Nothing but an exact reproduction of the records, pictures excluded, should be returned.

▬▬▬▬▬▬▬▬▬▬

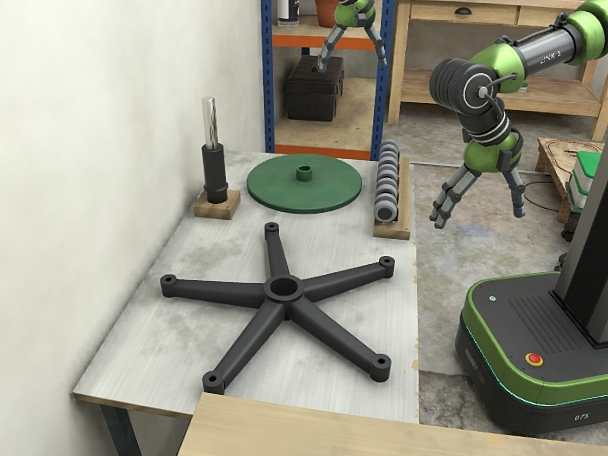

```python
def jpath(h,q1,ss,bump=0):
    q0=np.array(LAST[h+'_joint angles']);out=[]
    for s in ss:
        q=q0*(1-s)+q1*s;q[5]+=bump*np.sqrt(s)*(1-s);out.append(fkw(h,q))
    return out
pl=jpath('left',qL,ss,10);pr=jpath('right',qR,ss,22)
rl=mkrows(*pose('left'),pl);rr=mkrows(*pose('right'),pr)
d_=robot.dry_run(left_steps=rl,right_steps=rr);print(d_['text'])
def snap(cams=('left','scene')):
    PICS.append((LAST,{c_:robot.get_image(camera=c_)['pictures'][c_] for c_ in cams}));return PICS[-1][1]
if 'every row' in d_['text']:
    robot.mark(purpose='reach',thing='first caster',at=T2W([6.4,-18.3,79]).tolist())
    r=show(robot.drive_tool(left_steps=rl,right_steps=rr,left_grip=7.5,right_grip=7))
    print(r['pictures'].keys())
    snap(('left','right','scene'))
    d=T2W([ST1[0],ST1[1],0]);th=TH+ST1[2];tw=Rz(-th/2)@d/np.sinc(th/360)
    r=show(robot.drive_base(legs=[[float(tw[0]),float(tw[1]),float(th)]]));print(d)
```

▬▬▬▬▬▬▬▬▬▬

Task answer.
```python
def jpath(h,q1,ss,bump=0):
    q0=np.array(LAST[h+'_joint angles']);out=[]
    for s in ss:
        q=q0*(1-s)+q1*s;q[5]+=bump*np.sqrt(s)*(1-s);out.append(fkw(h,q))
    return out
pl=jpath('left',qL,ss,10);pr=jpath('right',qR,ss,22)
rl=mkrows(*pose('left'),pl);rr=mkrows(*pose('right'),pr)
d_=robot.dry_run(left_steps=rl,right_steps=rr);print(d_['text'])
def snap(cams=('left','scene')):
    PICS.append((LAST,{c_:robot.get_image(camera=c_)['pictures'][c_] for c_ in cams}));return PICS[-1][1]
if 'every row' in d_['text']:
    robot.mark(purpose='reach',thing='first caster',at=T2W([6.4,-18.3,79]).tolist())
    r=show(robot.drive_tool(left_steps=rl,right_steps=rr,left_grip=7.5,right_grip=7))
    print(r['pictures'].keys())
    snap(('left','right','scene'))
    d=T2W([ST1[0],ST1[1],0]);th=TH+ST1[2];tw=Rz(-th/2)@d/np.sinc(th/360)
    r=show(robot.drive_base(legs=[[float(tw[0]),float(tw[1]),float(th)]]));print(d)
```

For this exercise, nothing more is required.